When the authorities entered Mrs. Gatti’s house, perishable food items were found on the kitchen counter.   Several of the rooms in Mrs. Gatti’s house had been ransacked.   Mrs. Gatti’s body was discovered underneath a bedspread in her basement.   She had been hogtied with a white cord and layers of duct tape were wrapped around her entire head.   Her clothes had been ripped, and the crotch of her underwear had been cut out.   Surrounding her body were various bottles of cleaning fluids.   Mrs. Gatti had been sexually assaulted.

Dr. Nichols, the pathologist who performed the autopsy on Mrs. Gatti, testified her body was covered with numerous lacerations and bruises, and someone had attempted to manually strangle her.   Further, a gaping laceration extending from her vagina into the rectal area indicated penetration by a very stiff foreign object.   Dr. Nichols testified the cause of death was asphyxiation due to mechanical suffocation as a result of the duct tape, and contributory to the cause of death was the ingestion and aspiration of cleaning fluids and the binding ligatures on the wrists.   Dr. Nichols testified the aspiration indicated Mrs. Gatti was forced to drink the cleaning fluids.   According to Dr. Nichols, Mrs. Gatti lived 2-4 hours after the vaginal/rectal injury occurred.

On October 11, 1992, the authorities found Mrs. Gatti’s car near an apartment complex where appellant sometimes stayed.   Appellant was arrested for the crimes on October 12, 1992.   In two separate statements, appellant admitted to being in Mrs.
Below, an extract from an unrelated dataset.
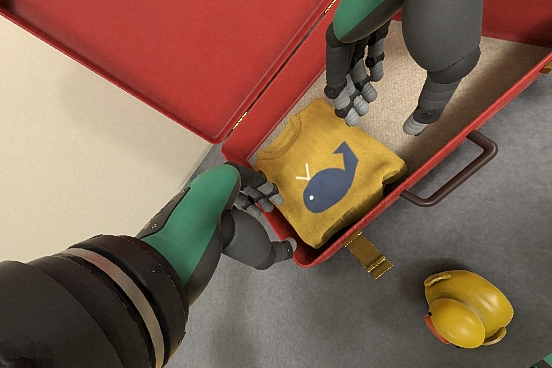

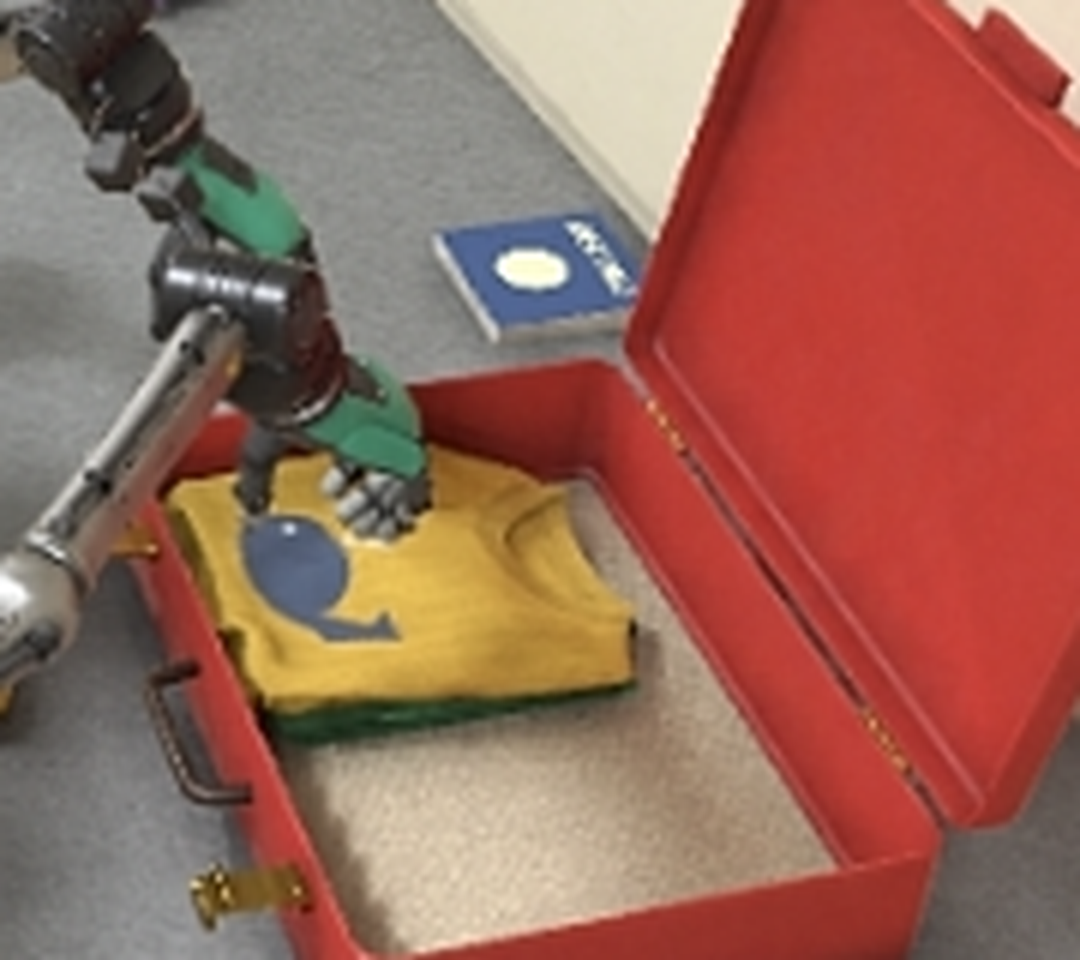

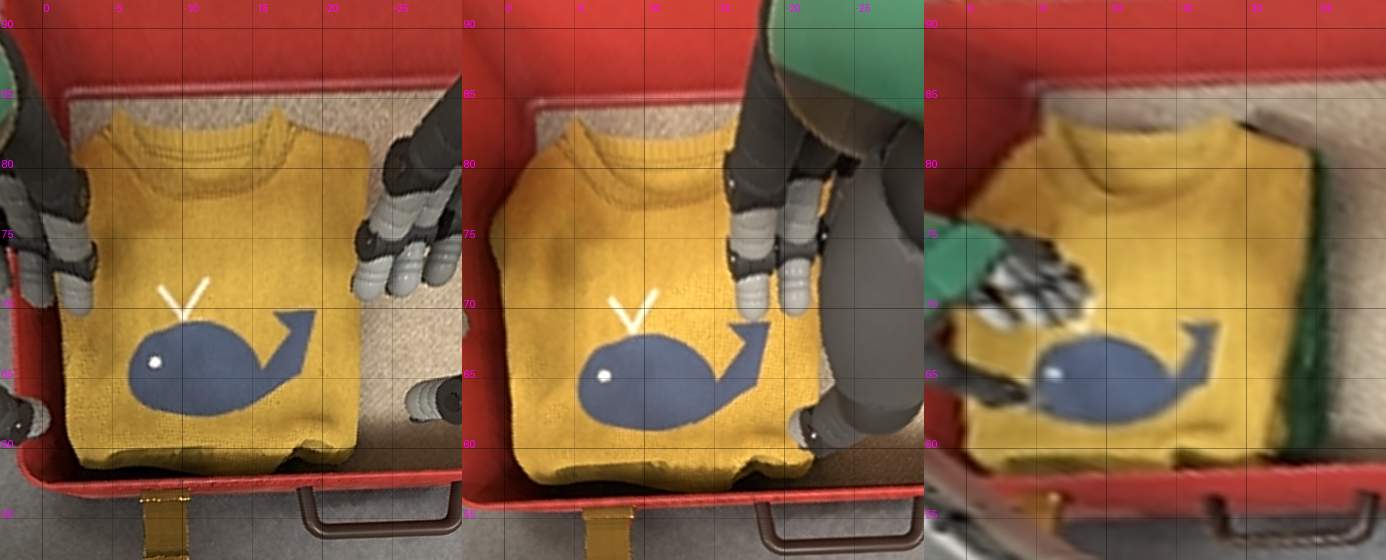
Gatti’s house on the night she was killed;  however, he asserted he had gone to her house with a man identified as “Frankie J.” 3  APPELLANT DENIED ANY Wrongdoing;  instead, he blamed the crimes on his companion.   Appellant admitted, however, to SLED agent Wayne Mitchell that he had sexual intercourse with Mrs. Gatti.   Further, appellant told SLED agent Danny Choate and Captain Wayne Huff, an investigator for the Aiken County Sheriff’s Department, that he had sex with Mrs. Gatti.

A shoeprint taken from a chair in Mrs. Gatti’s house was identified as matching shoes taken from appellant.   Residue found on the chair positively matched debris found on appellant’s shoes.   Fingerprints taken from Mrs. Gatti’s car and from items in her car were identified as belonging to appellant.   Hair samples taken from appellant were consistent with hairs found in Mrs. Gatti’s home.   Semen taken from a tissue in Mrs. Gatti’s house was consistent with appellant’s semen.   Several items identified as belonging to Mrs. Gatti were found in appellant’s girlfriend’s apartment.

Appellant’s girlfriend’s cousin, Earthlene Danley, testified she was in Mrs. Gatti’s car with appellant the day after Mrs. Gatti’s murder and had been with appellant when he went to a bank drive-thru in North Augusta and cashed a check he took from the glove compartment of Mrs. Gatti’s car.   Further, the testimony of bank employees and handwriting experts established appellant had forged three of Mrs. Gatti’s checks and cashed them at various banks.

Mrs. Gatti’s newspaper carrier positively identified appellant as the man she saw leaving Mrs. Gatti’s house in the early morning hours of Friday, October 9, 1992.